Home > SAN FRANCISCO : 61 arrests at protest over hotel labor talks

SAN FRANCISCO : 61 arrests at protest over hotel labor talks

by Open-Publishing - Friday 9 September 2005

Trade unions Demos-Actions Police - Repression

Union called action; contract end date key

by Glen Martin

Most Bay Area residents may have celebrated Labor Day with prodigious quantities of beer and barbecue, but some marked it the old-fashioned way — by getting arrested.

Sixty-one union members and sympathizers staged a sit-down at the Grand Hyatt Hotel at Union Square in San Francisco to call attention to a yearlong dispute with 14 hotels over new labor contracts.

They were arrested, charged with misdemeanors for interfering with a place of business, and released. As police fitted them with plastic handcuffs, several hundred pickets marched on Stockton Street, chanting union songs and slogans.

Mike Casey, the president of Local Two of UNITE HERE!, the union representing Bay Area service employees in the conflict, was one of those arrested.

Saying said the union was making progress, he noted that managers of the Westin St. Francis signaled their willingness last week to accept an August 2006 expiration date for any new contract. The expiration date has been a key sticking point. The union has insisted on August 2006, while most hotel owners favor March 2007.

"I think they’re starting to realize that there’s no stopping time, that we’re going to get to a 2006 expiration one way or the other so they might as well get a little labor peace out of the deal," Casey said.

The 2006 expiration date would match the cycle of hotel contracts in New York, Chicago, Toronto, Monterey and other cities, and significantly enhance the local union’s clout with national chains.

The parties are also arguing over health benefits and pay.

A union-supported boycott of the 14 hotels, says John Marks, who leads the city’s Convention and Visitors Bureau, has led to the cancellation of more than 78,000 room nights and direct losses to the hotels of about $47 million.

Steve Trent, a spokesman for the organization that represents the hotels, the San Francisco Multi-Employer Group, called the boycott irresponsible Monday.

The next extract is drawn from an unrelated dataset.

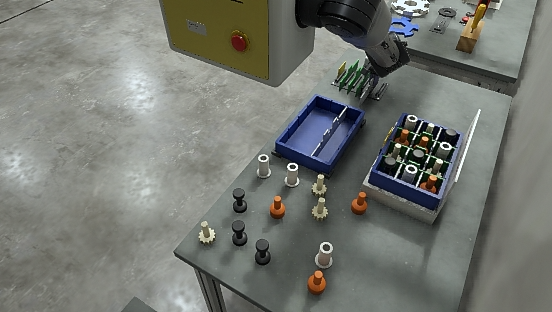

Some union members and sympathizers said the dispute is heightened by the fact that the hotels are generally owned by large corporations.

"In the old days, you could sit down with the Swigs and the Goldmans, the local families that owned the local hotels, and work things out," said Mike Hardeman, a representative of district council 36 of the Painters and Allied Trades International Union.

Tourists seemed a tad perplexed at the sight of hundreds of pickets marching around Union Square.

"I’m a union contractor from St. Louis, and we’re a pretty labor-oriented community," said Bob Sieckhaus, who has been in town since Wednesday. "When I see something like this, the first thing I wonder about is a federal mediator. When things get to this point, you have to have someone come in and get it resolved."

In other labor activities around the region on Monday, several hundred university and hospital workers marched on Stanford Hospital to demand better pay and benefits. Protesters converged at the new UC Merced campus, claiming the university is unfairly pegging pay raises to worker willingness to cross picket lines.

And domestic workers announced they were forming a coalition with lawyers and researchers that they hope will boost their efforts at improving their work lives.